Supreme Court of West Virginia

June 16, 2017

HELIO MARTINEZ, Petitioner
v.
ASPLUNDH TREE EXPERT CO., Respondent

          Submitted: May 16, 2017

         Certified Questions from the United States District Court for the Northern District of West Virginia

          Allan N. Karlin, Esq Jane E. Peak, Esq. Benjamin J. Hogan, Esq. Allan N. Karlin & Associates Morgantown, West Virginia Counsel for Petitioner

          Joseph U. Leonoro, Esq. Steptoe & Johnson PLLC Charleston, West Virginia Michael J. Moore, Esq. Steptoe & Johnson PLLC Bridgeport, West Virginia Counsel for Respondent.

         SYLLABUS BY THE COURT

         1. "A de novo standard is applied by this Court in addressing the legal issues presented by a certified question from a federal district or appellate court." Syllabus Point 1, Light v. Allstate Ins. Co., 203 W.Va. 27, 506 S.E.2d 64');">506 S.E.2d 64 (1998).

         2. "The presumption is that a statute is intended to operate prospectively, and not retrospectively, unless it appears, by clear, strong and imperative words or by necessary implication, that the Legislature intended to give the statute retroactive force and effect. Syl. pt. 4, Taylor v. State Comp. Comm'r, 140 W.Va. 572, 86 S.E.2d 114 (1955)." Syllabus Point 2, In re Petition for Attorney Fees and Costs: Cassella v. Mylan Pharm., Inc., 234 W.Va. 485, 766 S.E.2d 432 (2014).

         3. "Statutory changes that are purely procedural in nature will be applied retroactively." Syllabus Point 4, Miller v.
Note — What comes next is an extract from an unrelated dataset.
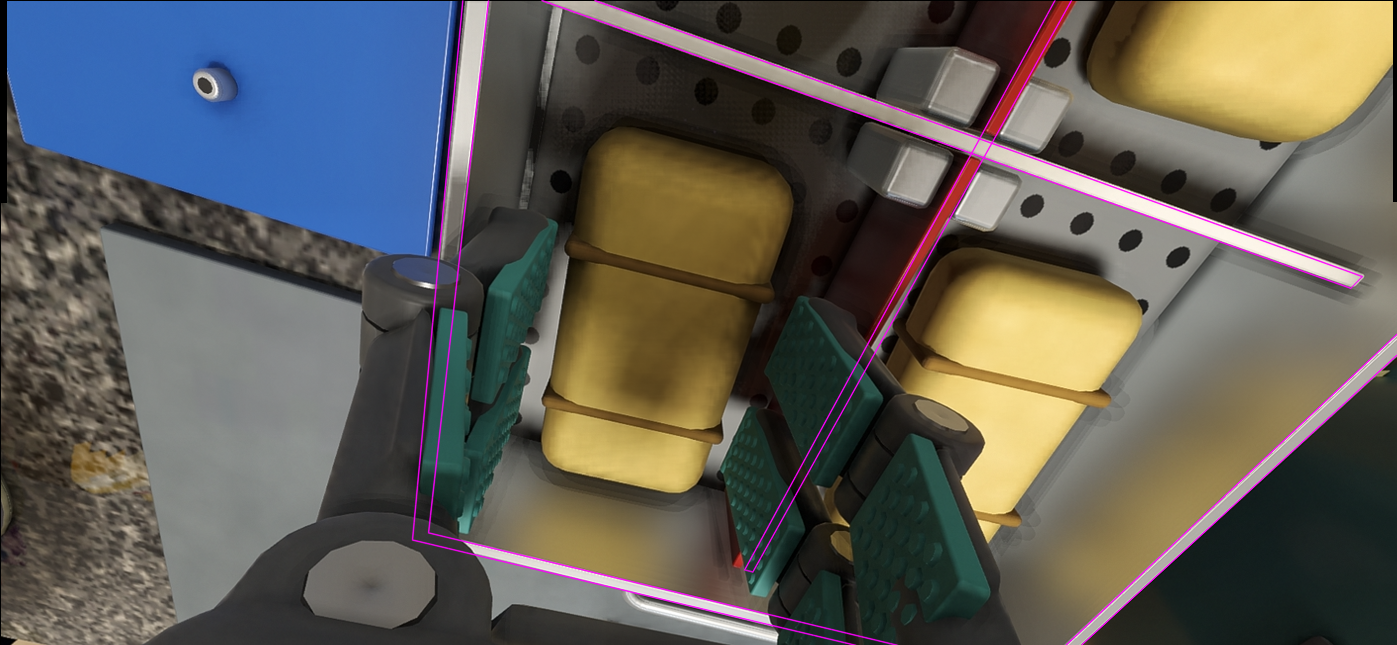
Smith, 229 W.Va. 478, 729 S.E.2d 807 (2002).

         4. "A statute that diminishes substantive rights or augments substantive liabilities should not be applied retroactively to events completed before the effective date of the statute (or the date of enactment if no separate effective date is stated) unless the statute provides explicitly for retroactive application." Syllabus Point 2, Public Citizen, Inc. v. First Nat. Bank in Fairmont, 198 W.Va. 329, 480 S.E.2d 538 (1996).
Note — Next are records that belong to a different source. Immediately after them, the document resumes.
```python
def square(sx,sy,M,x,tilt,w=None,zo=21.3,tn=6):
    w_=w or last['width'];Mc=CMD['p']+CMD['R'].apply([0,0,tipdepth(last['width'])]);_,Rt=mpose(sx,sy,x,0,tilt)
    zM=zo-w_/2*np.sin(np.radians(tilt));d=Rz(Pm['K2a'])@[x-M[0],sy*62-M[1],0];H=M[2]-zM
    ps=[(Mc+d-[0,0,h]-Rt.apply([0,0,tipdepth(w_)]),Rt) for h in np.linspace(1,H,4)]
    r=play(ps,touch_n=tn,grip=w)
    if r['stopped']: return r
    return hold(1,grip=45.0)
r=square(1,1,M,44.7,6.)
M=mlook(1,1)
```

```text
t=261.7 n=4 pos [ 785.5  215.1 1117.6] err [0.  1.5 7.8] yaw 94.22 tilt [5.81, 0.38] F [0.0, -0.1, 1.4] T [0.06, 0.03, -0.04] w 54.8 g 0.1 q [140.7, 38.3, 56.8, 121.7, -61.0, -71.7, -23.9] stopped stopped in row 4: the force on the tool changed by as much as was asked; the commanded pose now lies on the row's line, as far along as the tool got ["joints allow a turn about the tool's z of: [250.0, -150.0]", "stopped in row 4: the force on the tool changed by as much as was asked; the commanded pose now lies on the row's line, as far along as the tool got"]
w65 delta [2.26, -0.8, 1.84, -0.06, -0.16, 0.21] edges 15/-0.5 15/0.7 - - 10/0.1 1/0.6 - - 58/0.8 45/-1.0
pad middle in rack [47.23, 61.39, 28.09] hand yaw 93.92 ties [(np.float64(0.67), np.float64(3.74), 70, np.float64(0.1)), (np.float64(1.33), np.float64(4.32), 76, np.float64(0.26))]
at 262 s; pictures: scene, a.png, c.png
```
          5. "A law is not retroactive merely because part of the factual situation to which it is applied occurred prior to its enactment; only when it operates upon transactions which have been completed or upon rights which have been acquired or upon obligations which have existed prior to its passage can it be considered to be retroactive in application. Syl. pt. 3, Sizemore v. State Workmen's Comp. Comm'r, 159 W.Va. 100, 219 S.E.2d 912 (1975)." Syllabus Point 3, In re Petition for Attorney Fees and Costs: Cassella v. Mylan Pharm., Inc., 234 W.Va. 485, 766 S.E.2d 432 (2014).

         6. West Virginia Code § 55-7E-3, abrogating Syllabus Point 2 of Mason County Board of Education v. State Superintendent of Schools, 170 W.Va. 632, 295 S.E.2d 719 (1982) and its progeny, is a remedial statute that does not impact a vested or substantive right. Accordingly, its provisions are applicable irrespective of when the cause of action accrued or when the claim or suit is filed, thereby imposing an affirmative duty on the part of the plaintiff to mitigate any claim for past and/or future wages and requiring an award, if any, of back pay and front pay to be reduced by the amount of interim earnings or the amount that may be earned with reasonable diligence by the plaintiff.
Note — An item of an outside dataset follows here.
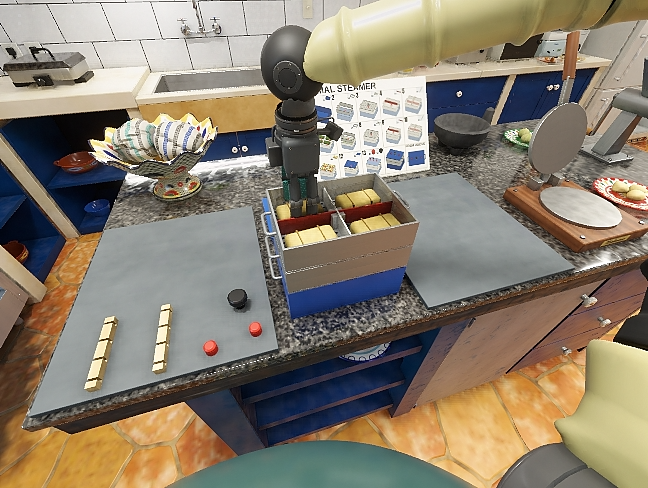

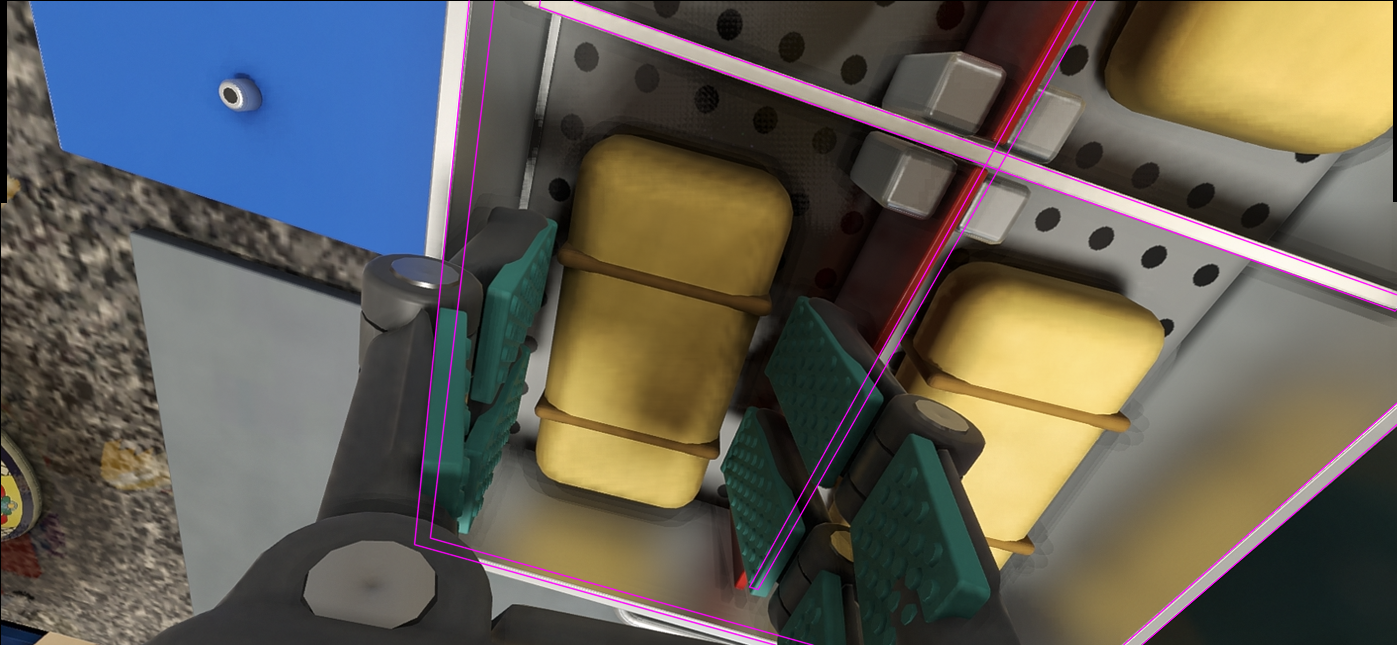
         7. West Virginia Code § 55-7-9 is a remedial statute that does not impact a vested or substantive right. Accordingly, its provisions are applicable irrespective of when the cause of action accrued or when the claim or suit is filed.

          WALKER, Justice.

         This case is before us on two certified questions from the United States District Court for the Northern District of West Virginia. We consider whether two recently enacted statutes relating to damages - West Virginia Code §§ 55-7-29 and 55-7E-3 - apply in a trial conducted after the effective date of the statutes when the underlying facts in the case occurred prior to that effective date. Finding the two statutes at issue to be remedial, we answer the certified questions in the affirmative.

         I. FACTUAL AND PROCEDURAL BACKGROUND

         Petitioner Helio Martinez was employed by Respondent Asplundh Tree Expert Co. ("Asplundh") to perform tree cutting services from 2011 until he was discharged on September 13, 2013. Mr. Martinez is an American citizen originally from Puerto Rico. He worked on a four-person work crew first assigned to work in Pennsylvania but then transferred to work in West Virginia by Asplundh. Mr. Martinez's work crew was comprised entirely of Hispanic individuals and, according to Mr. Martinez, they were treated less favorably than other work crews as they were provided inferior equipment. Moreover, he alleges that at least one member of Asplundh management referred to them as the "Mexican crew" even though none of the crew members were of Mexican descent.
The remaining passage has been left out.